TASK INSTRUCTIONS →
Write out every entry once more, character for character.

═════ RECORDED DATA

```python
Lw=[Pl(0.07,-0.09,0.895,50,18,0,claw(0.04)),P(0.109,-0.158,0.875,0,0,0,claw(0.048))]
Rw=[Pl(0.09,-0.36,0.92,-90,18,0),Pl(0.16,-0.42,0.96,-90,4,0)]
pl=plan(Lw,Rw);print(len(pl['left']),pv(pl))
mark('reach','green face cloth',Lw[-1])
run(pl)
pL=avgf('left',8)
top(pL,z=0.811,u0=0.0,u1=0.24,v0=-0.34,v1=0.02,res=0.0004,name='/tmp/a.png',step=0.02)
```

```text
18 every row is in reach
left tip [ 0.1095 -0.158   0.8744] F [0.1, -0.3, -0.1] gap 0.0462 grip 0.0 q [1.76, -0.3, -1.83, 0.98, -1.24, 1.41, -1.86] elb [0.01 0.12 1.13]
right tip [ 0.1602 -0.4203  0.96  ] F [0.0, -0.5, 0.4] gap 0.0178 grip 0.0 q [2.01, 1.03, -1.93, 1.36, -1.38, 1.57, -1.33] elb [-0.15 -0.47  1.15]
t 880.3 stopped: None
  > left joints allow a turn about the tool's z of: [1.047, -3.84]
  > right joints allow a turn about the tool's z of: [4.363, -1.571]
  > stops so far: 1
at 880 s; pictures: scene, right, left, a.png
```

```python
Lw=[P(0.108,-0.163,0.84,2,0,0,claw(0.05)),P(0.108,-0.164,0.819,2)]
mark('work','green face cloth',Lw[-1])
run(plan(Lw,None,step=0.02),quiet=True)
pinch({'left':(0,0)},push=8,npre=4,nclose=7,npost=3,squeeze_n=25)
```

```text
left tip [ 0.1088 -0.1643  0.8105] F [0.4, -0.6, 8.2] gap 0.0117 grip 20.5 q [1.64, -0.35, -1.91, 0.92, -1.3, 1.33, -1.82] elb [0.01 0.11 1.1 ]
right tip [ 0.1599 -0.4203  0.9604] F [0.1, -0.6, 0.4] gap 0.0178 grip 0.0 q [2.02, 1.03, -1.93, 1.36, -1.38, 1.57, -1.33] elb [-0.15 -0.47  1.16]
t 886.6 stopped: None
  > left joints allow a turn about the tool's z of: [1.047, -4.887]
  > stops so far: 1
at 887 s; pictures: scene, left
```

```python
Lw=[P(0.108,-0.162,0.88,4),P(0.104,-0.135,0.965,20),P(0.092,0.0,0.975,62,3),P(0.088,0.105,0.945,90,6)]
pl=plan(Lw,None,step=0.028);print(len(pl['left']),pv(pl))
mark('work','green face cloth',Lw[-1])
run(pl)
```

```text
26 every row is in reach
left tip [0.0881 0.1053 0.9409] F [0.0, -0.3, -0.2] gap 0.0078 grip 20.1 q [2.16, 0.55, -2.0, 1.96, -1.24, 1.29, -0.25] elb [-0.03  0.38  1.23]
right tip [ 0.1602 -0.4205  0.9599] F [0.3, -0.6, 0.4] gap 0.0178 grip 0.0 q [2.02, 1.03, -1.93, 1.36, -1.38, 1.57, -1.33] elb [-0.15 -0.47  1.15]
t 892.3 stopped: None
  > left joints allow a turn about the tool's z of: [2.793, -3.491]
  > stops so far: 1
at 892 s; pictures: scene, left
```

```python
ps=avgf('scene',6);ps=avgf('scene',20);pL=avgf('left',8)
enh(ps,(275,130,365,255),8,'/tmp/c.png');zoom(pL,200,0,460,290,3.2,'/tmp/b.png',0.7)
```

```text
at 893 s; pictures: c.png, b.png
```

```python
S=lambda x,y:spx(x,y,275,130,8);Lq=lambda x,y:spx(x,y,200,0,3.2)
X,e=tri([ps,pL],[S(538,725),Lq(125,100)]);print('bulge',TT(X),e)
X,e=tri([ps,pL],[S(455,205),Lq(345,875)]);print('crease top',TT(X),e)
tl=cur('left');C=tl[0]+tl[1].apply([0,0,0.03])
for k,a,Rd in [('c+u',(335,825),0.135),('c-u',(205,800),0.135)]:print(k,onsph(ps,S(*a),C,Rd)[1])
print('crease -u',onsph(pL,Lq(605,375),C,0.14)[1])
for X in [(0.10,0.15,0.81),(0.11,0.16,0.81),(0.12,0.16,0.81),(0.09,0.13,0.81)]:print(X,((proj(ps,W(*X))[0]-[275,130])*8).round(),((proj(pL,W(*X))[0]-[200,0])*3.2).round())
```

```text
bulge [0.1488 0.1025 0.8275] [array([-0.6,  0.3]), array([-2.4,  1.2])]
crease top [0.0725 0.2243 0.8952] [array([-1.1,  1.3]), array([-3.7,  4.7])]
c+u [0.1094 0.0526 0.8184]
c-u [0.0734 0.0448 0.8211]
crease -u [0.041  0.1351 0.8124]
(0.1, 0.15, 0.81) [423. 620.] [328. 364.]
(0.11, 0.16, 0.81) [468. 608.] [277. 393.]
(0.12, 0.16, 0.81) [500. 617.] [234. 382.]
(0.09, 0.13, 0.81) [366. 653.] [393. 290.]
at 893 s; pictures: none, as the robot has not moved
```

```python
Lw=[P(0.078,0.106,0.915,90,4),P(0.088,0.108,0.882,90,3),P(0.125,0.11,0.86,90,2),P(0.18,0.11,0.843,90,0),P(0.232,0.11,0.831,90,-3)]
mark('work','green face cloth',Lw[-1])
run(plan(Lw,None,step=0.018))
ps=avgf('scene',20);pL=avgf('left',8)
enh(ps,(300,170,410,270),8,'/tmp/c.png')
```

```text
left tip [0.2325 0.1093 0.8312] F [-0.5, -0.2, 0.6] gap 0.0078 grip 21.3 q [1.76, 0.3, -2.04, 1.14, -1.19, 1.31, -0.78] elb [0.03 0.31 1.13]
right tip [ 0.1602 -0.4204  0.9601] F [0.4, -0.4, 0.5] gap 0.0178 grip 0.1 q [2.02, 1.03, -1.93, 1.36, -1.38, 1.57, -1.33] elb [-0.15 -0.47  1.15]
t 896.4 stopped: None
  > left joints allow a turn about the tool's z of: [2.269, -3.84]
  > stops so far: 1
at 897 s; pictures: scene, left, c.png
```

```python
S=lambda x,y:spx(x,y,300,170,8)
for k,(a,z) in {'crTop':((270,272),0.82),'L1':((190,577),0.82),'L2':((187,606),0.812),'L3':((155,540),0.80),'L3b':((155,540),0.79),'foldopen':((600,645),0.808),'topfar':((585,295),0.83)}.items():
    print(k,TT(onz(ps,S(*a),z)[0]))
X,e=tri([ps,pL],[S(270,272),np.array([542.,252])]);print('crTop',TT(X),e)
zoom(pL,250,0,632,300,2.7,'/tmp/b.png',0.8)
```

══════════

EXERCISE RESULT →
```python
Lw=[Pl(0.07,-0.09,0.895,50,18,0,claw(0.04)),P(0.109,-0.158,0.875,0,0,0,claw(0.048))]
Rw=[Pl(0.09,-0.36,0.92,-90,18,0),Pl(0.16,-0.42,0.96,-90,4,0)]
pl=plan(Lw,Rw);print(len(pl['left']),pv(pl))
mark('reach','green face cloth',Lw[-1])
run(pl)
pL=avgf('left',8)
top(pL,z=0.811,u0=0.0,u1=0.24,v0=-0.34,v1=0.02,res=0.0004,name='/tmp/a.png',step=0.02)
```

```text
18 every row is in reach
left tip [ 0.1095 -0.158   0.8744] F [0.1, -0.3, -0.1] gap 0.0462 grip 0.0 q [1.76, -0.3, -1.83, 0.98, -1.24, 1.41, -1.86] elb [0.01 0.12 1.13]
right tip [ 0.1602 -0.4203  0.96  ] F [0.0, -0.5, 0.4] gap 0.0178 grip 0.0 q [2.01, 1.03, -1.93, 1.36, -1.38, 1.57, -1.33] elb [-0.15 -0.47  1.15]
t 880.3 stopped: None
  > left joints allow a turn about the tool's z of: [1.047, -3.84]
  > right joints allow a turn about the tool's z of: [4.363, -1.571]
  > stops so far: 1
at 880 s; pictures: scene, right, left, a.png
```

```python
Lw=[P(0.108,-0.163,0.84,2,0,0,claw(0.05)),P(0.108,-0.164,0.819,2)]
mark('work','green face cloth',Lw[-1])
run(plan(Lw,None,step=0.02),quiet=True)
pinch({'left':(0,0)},push=8,npre=4,nclose=7,npost=3,squeeze_n=25)
```

```text
left tip [ 0.1088 -0.1643  0.8105] F [0.4, -0.6, 8.2] gap 0.0117 grip 20.5 q [1.64, -0.35, -1.91, 0.92, -1.3, 1.33, -1.82] elb [0.01 0.11 1.1 ]
right tip [ 0.1599 -0.4203  0.9604] F [0.1, -0.6, 0.4] gap 0.0178 grip 0.0 q [2.02, 1.03, -1.93, 1.36, -1.38, 1.57, -1.33] elb [-0.15 -0.47  1.16]
t 886.6 stopped: None
  > left joints allow a turn about the tool's z of: [1.047, -4.887]
  > stops so far: 1
at 887 s; pictures: scene, left
```

```python
Lw=[P(0.108,-0.162,0.88,4),P(0.104,-0.135,0.965,20),P(0.092,0.0,0.975,62,3),P(0.088,0.105,0.945,90,6)]
pl=plan(Lw,None,step=0.028);print(len(pl['left']),pv(pl))
mark('work','green face cloth',Lw[-1])
run(pl)
```

```text
26 every row is in reach
left tip [0.0881 0.1053 0.9409] F [0.0, -0.3, -0.2] gap 0.0078 grip 20.1 q [2.16, 0.55, -2.0, 1.96, -1.24, 1.29, -0.25] elb [-0.03  0.38  1.23]
right tip [ 0.1602 -0.4205  0.9599] F [0.3, -0.6, 0.4] gap 0.0178 grip 0.0 q [2.02, 1.03, -1.93, 1.36, -1.38, 1.57, -1.33] elb [-0.15 -0.47  1.15]
t 892.3 stopped: None
  > left joints allow a turn about the tool's z of: [2.793, -3.491]
  > stops so far: 1
at 892 s; pictures: scene, left
```

```python
ps=avgf('scene',6);ps=avgf('scene',20);pL=avgf('left',8)
enh(ps,(275,130,365,255),8,'/tmp/c.png');zoom(pL,200,0,460,290,3.2,'/tmp/b.png',0.7)
```

```text
at 893 s; pictures: c.png, b.png
```

```python
S=lambda x,y:spx(x,y,275,130,8);Lq=lambda x,y:spx(x,y,200,0,3.2)
X,e=tri([ps,pL],[S(538,725),Lq(125,100)]);print('bulge',TT(X),e)
X,e=tri([ps,pL],[S(455,205),Lq(345,875)]);print('crease top',TT(X),e)
tl=cur('left');C=tl[0]+tl[1].apply([0,0,0.03])
for k,a,Rd in [('c+u',(335,825),0.135),('c-u',(205,800),0.135)]:print(k,onsph(ps,S(*a),C,Rd)[1])
print('crease -u',onsph(pL,Lq(605,375),C,0.14)[1])
for X in [(0.10,0.15,0.81),(0.11,0.16,0.81),(0.12,0.16,0.81),(0.09,0.13,0.81)]:print(X,((proj(ps,W(*X))[0]-[275,130])*8).round(),((proj(pL,W(*X))[0]-[200,0])*3.2).round())
```

```text
bulge [0.1488 0.1025 0.8275] [array([-0.6,  0.3]), array([-2.4,  1.2])]
crease top [0.0725 0.2243 0.8952] [array([-1.1,  1.3]), array([-3.7,  4.7])]
c+u [0.1094 0.0526 0.8184]
c-u [0.0734 0.0448 0.8211]
crease -u [0.041  0.1351 0.8124]
(0.1, 0.15, 0.81) [423. 620.] [328. 364.]
(0.11, 0.16, 0.81) [468. 608.] [277. 393.]
(0.12, 0.16, 0.81) [500. 617.] [234. 382.]
(0.09, 0.13, 0.81) [366. 653.] [393. 290.]
at 893 s; pictures: none, as the robot has not moved
```

```python
Lw=[P(0.078,0.106,0.915,90,4),P(0.088,0.108,0.882,90,3),P(0.125,0.11,0.86,90,2),P(0.18,0.11,0.843,90,0),P(0.232,0.11,0.831,90,-3)]
mark('work','green face cloth',Lw[-1])
run(plan(Lw,None,step=0.018))
ps=avgf('scene',20);pL=avgf('left',8)
enh(ps,(300,170,410,270),8,'/tmp/c.png')
```

```text
left tip [0.2325 0.1093 0.8312] F [-0.5, -0.2, 0.6] gap 0.0078 grip 21.3 q [1.76, 0.3, -2.04, 1.14, -1.19, 1.31, -0.78] elb [0.03 0.31 1.13]
right tip [ 0.1602 -0.4204  0.9601] F [0.4, -0.4, 0.5] gap 0.0178 grip 0.1 q [2.02, 1.03, -1.93, 1.36, -1.38, 1.57, -1.33] elb [-0.15 -0.47  1.15]
t 896.4 stopped: None
  > left joints allow a turn about the tool's z of: [2.269, -3.84]
  > stops so far: 1
at 897 s; pictures: scene, left, c.png
```

```python
S=lambda x,y:spx(x,y,300,170,8)
for k,(a,z) in {'crTop':((270,272),0.82),'L1':((190,577),0.82),'L2':((187,606),0.812),'L3':((155,540),0.80),'L3b':((155,540),0.79),'foldopen':((600,645),0.808),'topfar':((585,295),0.83)}.items():
    print(k,TT(onz(ps,S(*a),z)[0]))
X,e=tri([ps,pL],[S(270,272),np.array([542.,252])]);print('crTop',TT(X),e)
zoom(pL,250,0,632,300,2.7,'/tmp/b.png',0.8)
```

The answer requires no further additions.